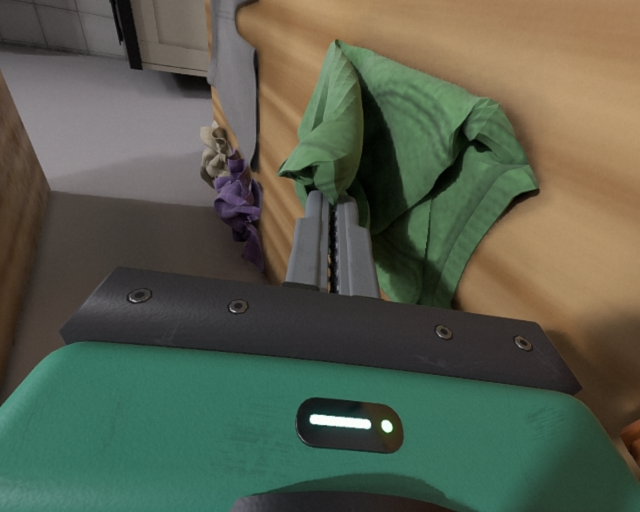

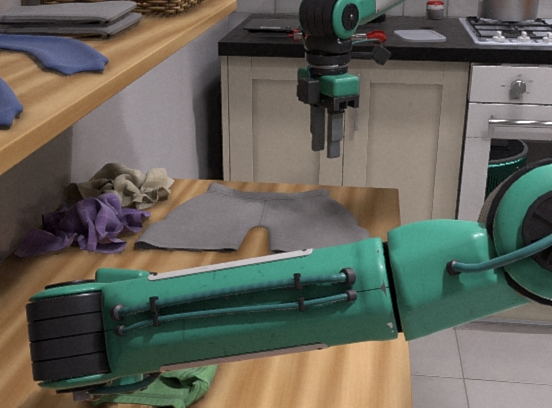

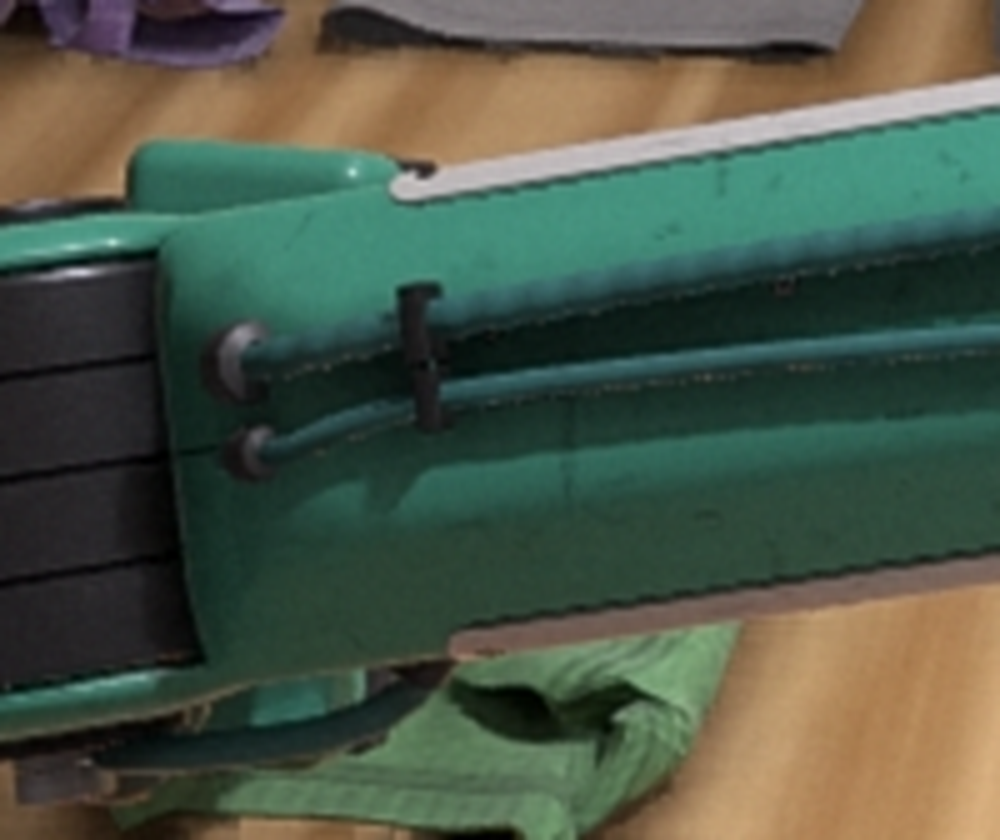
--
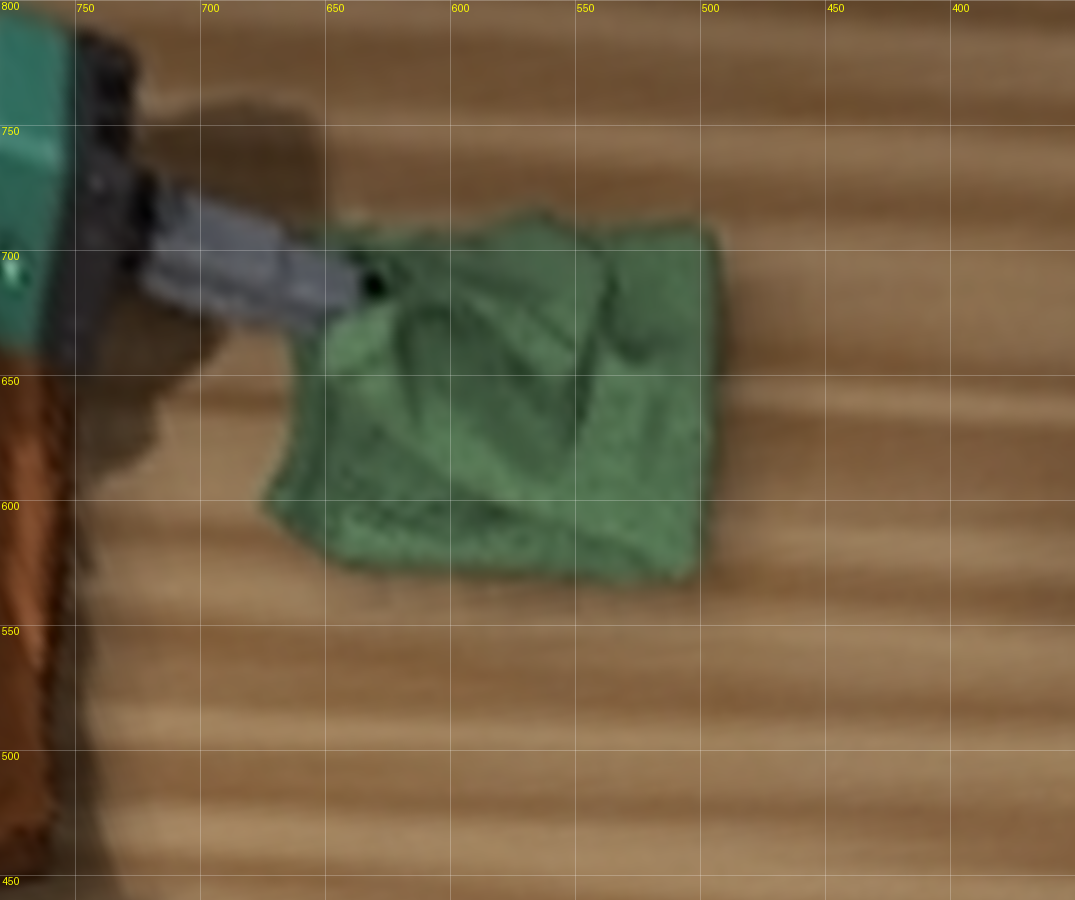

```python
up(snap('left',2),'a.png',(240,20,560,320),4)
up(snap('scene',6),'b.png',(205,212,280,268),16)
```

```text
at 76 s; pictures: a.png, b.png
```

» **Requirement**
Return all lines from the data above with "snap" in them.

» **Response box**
up(snap('left',2),'a.png',(240,20,560,320),4)
up(snap('scene',6),'b.png',(205,212,280,268),16)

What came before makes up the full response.